Podría pensarse que si la sociedad actual debe ser sustituida por otra con nuevas necesidades, donde se permita la plenitud biológica del ser humano y no haya lugar para su cosificación, habría que evitar en la revolución sustituidora el peligro de la cosificación y del odio. Marcuse clarifica su actitud con una nueva andanada contra un concepto básico de la Revelación cristiana ―«Nada tan indignante como la amorosa prédica Amad a vuestros enemigos en un mundo en el cual el odio está en realidad institucionalizado plenamente―, afirmando sin ambages la necesidad del odio para llevar a cabo la revolución («no hay revolución sin odio») y el único límite que pone al odio, la brutalidad: «Es posible golpear a un adversario, derrotar a un adversario, sin necesidad de cortarle las orejas o las piernas, o sin necesidad de torturarle.»

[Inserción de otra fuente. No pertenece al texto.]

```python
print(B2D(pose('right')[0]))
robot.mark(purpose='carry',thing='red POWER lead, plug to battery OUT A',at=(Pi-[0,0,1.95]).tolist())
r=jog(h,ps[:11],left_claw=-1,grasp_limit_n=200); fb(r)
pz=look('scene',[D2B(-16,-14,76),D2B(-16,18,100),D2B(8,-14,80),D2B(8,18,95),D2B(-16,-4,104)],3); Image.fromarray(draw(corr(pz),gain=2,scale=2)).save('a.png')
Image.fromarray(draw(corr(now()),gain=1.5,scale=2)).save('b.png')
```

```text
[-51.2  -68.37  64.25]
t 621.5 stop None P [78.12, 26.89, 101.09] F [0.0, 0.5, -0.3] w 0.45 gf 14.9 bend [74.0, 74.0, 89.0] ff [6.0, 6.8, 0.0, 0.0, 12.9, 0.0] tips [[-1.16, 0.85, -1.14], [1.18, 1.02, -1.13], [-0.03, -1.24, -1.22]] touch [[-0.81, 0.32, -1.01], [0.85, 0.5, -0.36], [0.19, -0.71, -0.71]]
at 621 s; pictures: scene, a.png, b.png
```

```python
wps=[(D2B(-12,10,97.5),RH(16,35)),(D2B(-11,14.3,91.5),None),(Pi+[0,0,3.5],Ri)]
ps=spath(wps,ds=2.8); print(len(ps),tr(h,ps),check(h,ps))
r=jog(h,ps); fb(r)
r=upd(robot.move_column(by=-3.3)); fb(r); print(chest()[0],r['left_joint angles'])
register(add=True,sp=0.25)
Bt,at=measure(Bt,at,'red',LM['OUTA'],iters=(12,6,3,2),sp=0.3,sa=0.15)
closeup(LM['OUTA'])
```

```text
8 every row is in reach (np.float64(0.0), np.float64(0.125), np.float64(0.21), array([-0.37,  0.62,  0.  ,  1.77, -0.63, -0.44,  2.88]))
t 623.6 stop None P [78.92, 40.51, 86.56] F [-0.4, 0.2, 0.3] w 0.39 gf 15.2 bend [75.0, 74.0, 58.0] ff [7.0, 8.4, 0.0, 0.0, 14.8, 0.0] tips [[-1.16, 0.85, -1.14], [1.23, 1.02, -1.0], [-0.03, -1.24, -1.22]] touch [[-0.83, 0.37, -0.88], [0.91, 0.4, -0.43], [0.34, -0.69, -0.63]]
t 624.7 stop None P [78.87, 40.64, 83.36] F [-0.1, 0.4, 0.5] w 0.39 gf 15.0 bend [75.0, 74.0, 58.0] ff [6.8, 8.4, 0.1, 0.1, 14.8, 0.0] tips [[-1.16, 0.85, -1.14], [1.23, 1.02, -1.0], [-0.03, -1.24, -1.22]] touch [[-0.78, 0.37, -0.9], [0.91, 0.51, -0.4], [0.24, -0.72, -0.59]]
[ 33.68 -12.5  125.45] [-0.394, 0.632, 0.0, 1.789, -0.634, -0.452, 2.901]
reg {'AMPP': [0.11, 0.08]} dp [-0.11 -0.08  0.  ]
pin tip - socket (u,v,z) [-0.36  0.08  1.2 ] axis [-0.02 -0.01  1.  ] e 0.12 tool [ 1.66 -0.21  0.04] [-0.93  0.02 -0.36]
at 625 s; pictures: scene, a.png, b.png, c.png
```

Ante las numerosas dificultades― que, como se ve, se presentan para crear las «nuevas necesidades», es decir, para mostrar que la antropología del comportamiento estético‑erótico es el final de la utopía, sólo hace alguna indicación romántica de una nueva antropología en los países revolucionarios, y basada en noticias de periódico, «en los parques de Hanoí los bancos se hacen de la dimensión justa para que quepan dos personas y sólo dos personas, de modo que cualquier cargante carezca ya de la mera posibilidad técnica de estorbar» (p. 49).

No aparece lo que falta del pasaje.